Pourquoi donc le fonctionnement métabolique est-il perturbé ?

 

La raison en est une cause mécanique. Le sang apporte à l’organisme tout ce dont il a besoin, entre autres les aliments et l’oxygène pour les brûler, c’est-à-dire les transformer par oxydation.

 

Si le sang ne circule pas normalement les cellules vont manquer d’aliments et d’oxygène, elles ne pourront donc pas se nourrir pleinement. On pourrait penser qu’elles vont mourir mais ce n’est pas le cas car à défaut d’oxygène elles arrivent à survivre en apnée en transformant les glucides (sucre) par fermentation.

 

Or à l’origine de tous les cancers il y a une inflammation. Si vous vous griffez avec une épine, vous observerez une petite ligne rouge (déchirure de la peau) et un petit gonflement le long de la ligne : C’est l’inflammation.

 

Il se trouve que lorsqu’il s’agit d’une inflammation de longue durée par répétition de l’agression, et interne, les tissus gonflent et à la longue durcissent. Le sang circule mal et l’oxygène n’arrive plus en quantité suffisante, les cellules vont souffrir, puis devoir s’adapter pour survivre.

 

En moyenne un cancer a environ 9 ans d’incubation, cela peut évidemment être plus rapide ou plus lent. Cela dépendra de la nature de l’agression et de la résistance de la personne.

 

Parlons des causes des inflammations, elles sont très diverses et bien entendu se fixent dans des régions très différentes de l’organisme. Ainsi le cancer du poumon provoqué par le tabac provient de l’irritation des bronches par le gaz carbonique, cette irritation va provoquer une inflammation dont la rapidité d’évolution dépendra en grande partie des quantités de tabac fumées et de la durée de l’exposition, d’autres causes sont l’absorption de poussières comme la sciure pour les menuisiers, les charpentiers, la poussière du ciment ou des chantiers du bâtiment pour les maçons, et bien sûr toutes sortes de pollutions aériennes.

 

Les causes peuvent être l’action de virus, d’un coup entrainant un hématome qui ne se réduit pas, d’un usage excessif d’un organe, le foie, par exemple, lorsqu’il doit assimiler beaucoup d’alcool, la peau exposée à des brulures successives (soleil), la pratique avec excès de certains sports, le vélo par exemple ( inflammation de la prostate, des articulations), le dérèglement de certains organes , les reflux gastriques qui conduisent à des irritations de l’œsophage, les ulcères, etc…Il y a une très grande variété de possibilités d’inflammations.

 

Certes certains cancers  ne paraissent pas au premier abord être liés à une inflammation, comme les cancers du sang, leucémie, lymphome, myélome, par contre ils réagissent au traitement de la même manière, ce qui laisse supposer des causes similaires.

 

Lorsque l’on admet que l’origine d’un cancer est toujours causée par une inflammation, la solution apparait d’elle-même : combattre et faire disparaître cette inflammation.

 

Revenons sur le fonctionnement de la cellule en manque d’oxygène.
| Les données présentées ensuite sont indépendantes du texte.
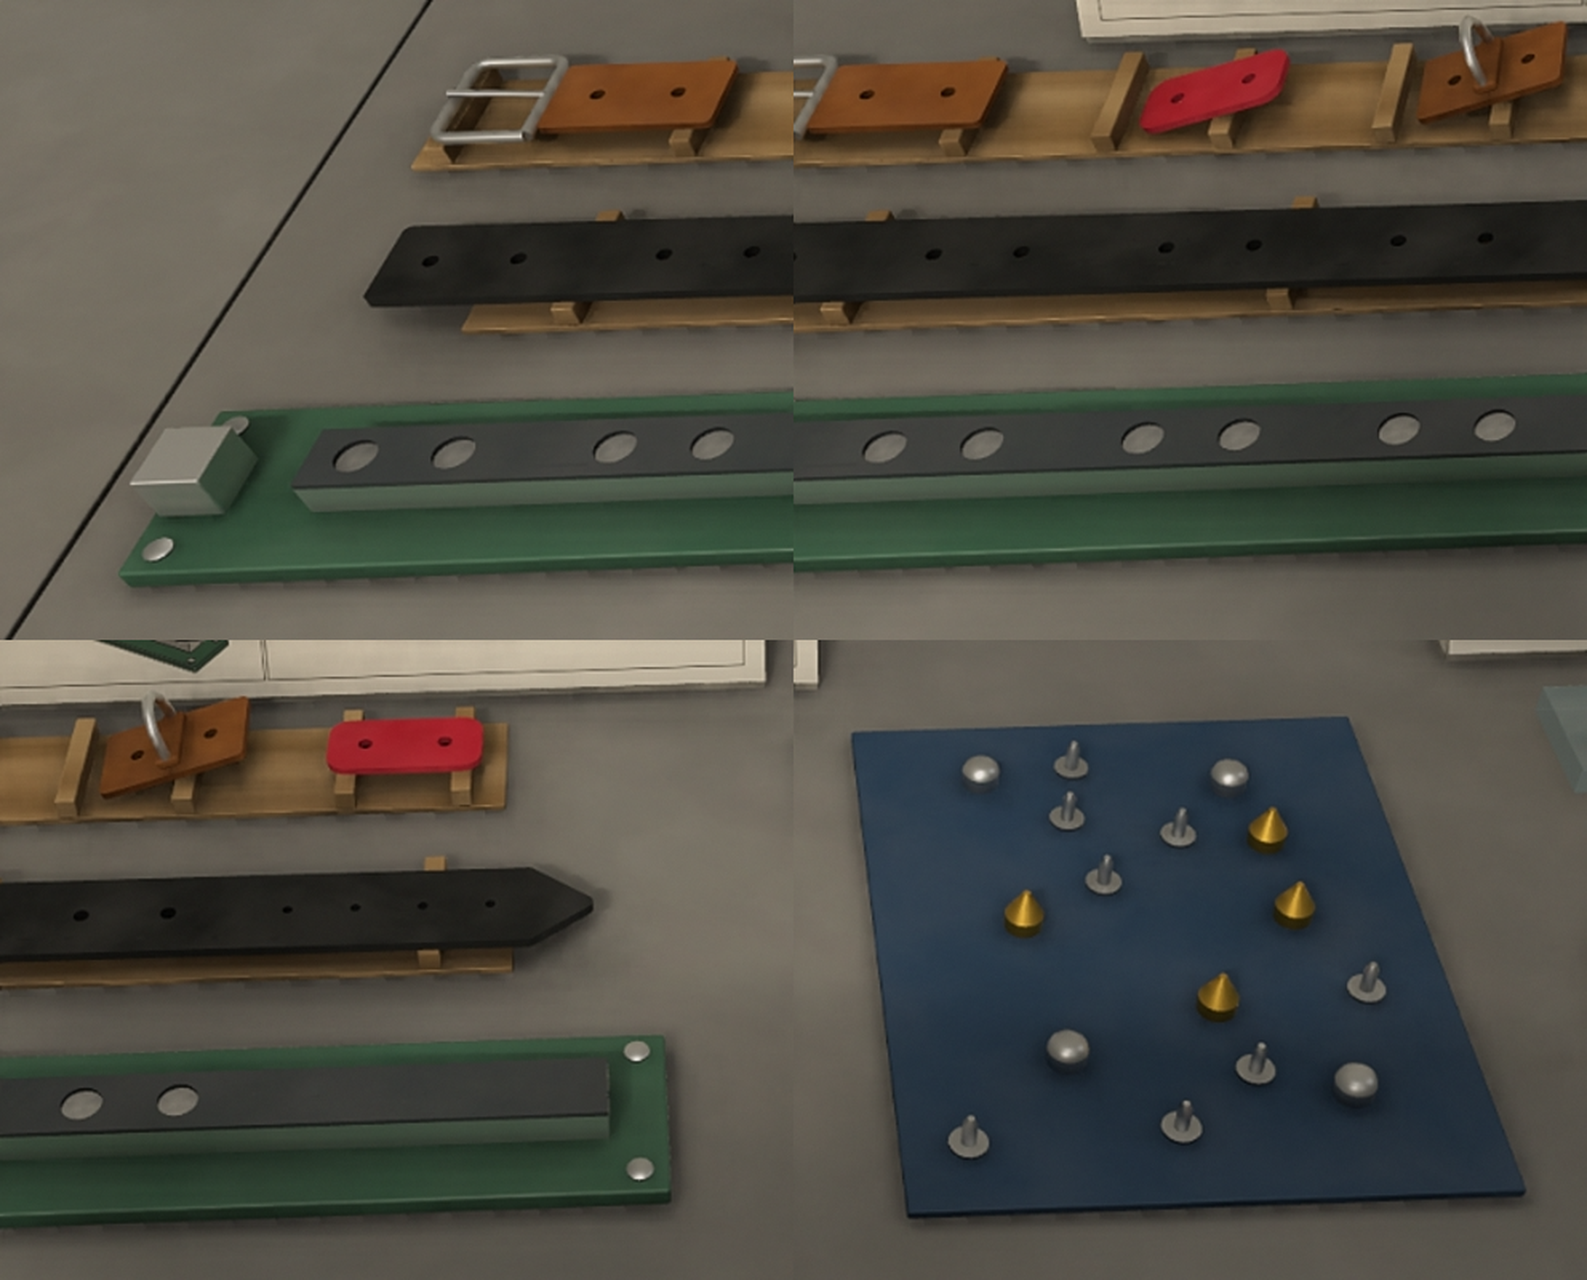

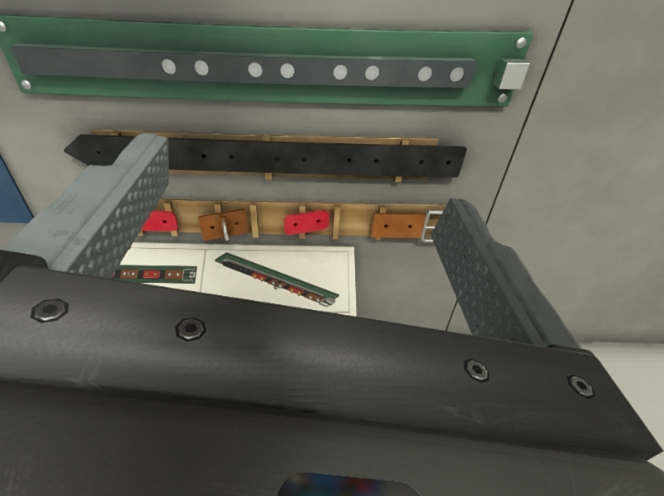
Son état va se dégrader, et les conséquences vont s’enchaîner. Tout d’abord pour tenter de trouver son énergie, elle va se jeter voracement sur tout le glucose disponible entrainant chez beaucoup de malades un amaigrissement inattendu. Les médecins le savent et pour eux une perte de poids sans cause est un signe clinique d’un éventuel cancer.

 

Comme la cellule va consommer beaucoup, une des principales opérations du métabolisme va être de transformer le glucose en acide lactique en grande quantité. Et c’est dans ce milieu acide que la cellule cancéreuse va effectuer sa mitose, c’est-à-dire sa division par deux. Et voilà le cancer qui démarre. Au début la progression est relativement lente, mais les effets de la progression géométrique de facteur deux vont finir par prendre une importance, ainsi s’il a  fallu 6 mois pour qu’une tumeur atteigne la taille d’un centimètre, dans les six mois suivant elle atteindra 2 cm, et 6 mois plus tard 4cm, et un an après 8 cm, et ainsi de suite.

 

Continuons le chemin des conséquences. Dans le métabolisme normal l’acide lactique va s’associer à l’hydroxycitrate (citrate, citron) présent dans le corps pour être ensuite transformé en adénosine triphosphate utilisable par les cellules. Une grande quantité d’acide lactique demandera une plus grande quantité d’hydroxycitrate que l’organisme ne sera pas en état de fournir. La production d’ATP ne sera pas suffisante pour les cellules cancéreuses, ni les cellules saines. La machine (notre corps) va donc continuer à souffrir et à se dégrader.

 

COMMENT FAIRE FACE A CETTE SITUATIONIl faut rétablir l’arrivée de l’oxygène dans les tissus, donc supprimer l’inflammation, réduire l’acidité qui favorise la croissance des tumeurs, et en complément adopter un régime sans glucides.

 

Première action : faire de l’exercice.

 

Le mouvement demande de l’énergie, le cœur va augmenter son rythme pour envoyer plus de sang, la pression de ce sang améliorera la pénétration dans les tissus. Le plus efficace est la marche à un rythme un peu soutenu pendant une heure par jour. Ni trop, ni pas assez. Bien entendu chacun doit s’adapter à ses capacités. Faire un effort mais à la portée de ses moyens.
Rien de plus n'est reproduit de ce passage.